Wiosna czyli pora łapania galaktyk została trochę zaburzona przez przez pewnego łuskowca bezwstydnie zeżartego w Chinach co doprowadziło do zakazów poruszania się prawie na całym świecie… Ale jak tylko otwarto lasy rzuciliśmy się z teleskopami jak dzikoludy na galaktyki. Ja wybrałem M106 czyli galaktykę spiralną w gwiazdozbiorze Psów Gończych czyli tak koło Wielkiego Wozu… A dokładnie koło dyszla… lekko z prawej 🙂
Wymiary stoszósteczki to tak pi razy drzwi około 30 tysięcy lat świetlnych czyli dość dużo 😉 Jest najjaśniejszą galaktyką z grupy M106 a trochę ich tam jest co będzie widać na zdjęciu z opisem.
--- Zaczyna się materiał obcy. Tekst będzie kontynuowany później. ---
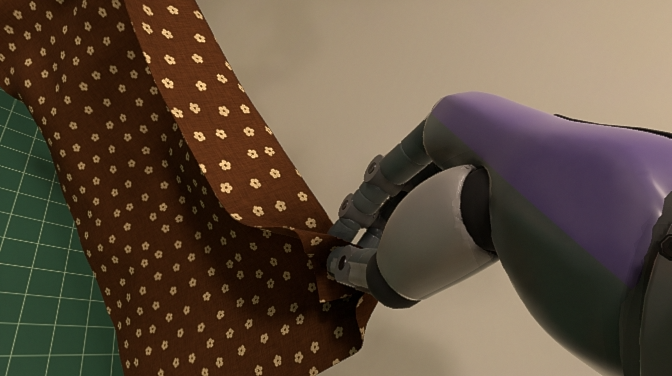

Do tej pory w M106 zaobserwowano dwie supernowe: SN 1981K i SN 2014bc.
A teraz będzie fajnie:
Odległość do galaktyki udało się obliczyć precyzyjniej niż za pomocą cefeid dzięki odkryciu kilkunastu maserów wodnych w dysku akrecyjnym znajdującym się w centrum galaktyki. Obecność maserów pozwoliła również na wykazanie, że w centrum galaktyki znajduje się supermasywna czarna dziura, której masę oszacowano na 40 milionów mas Słońca
Cefeidy – OK – gwiazdy zmienne pulsujące. Dzięki nim znamy odległości we Wszechświecie. Cefeidy są wyjątkowo jasne, tysiąc lub nawet dziesięć tysięcy razy jaśniejsze od Słońca. Regularnie zmieniają jasność wskutek pulsacji. Pulsacje powodują okresowe zmiany wielkości gwiazdy oraz temperatury powierzchni i typu widmowego (od A lub F w maksimum blasku do G lub K w minimum).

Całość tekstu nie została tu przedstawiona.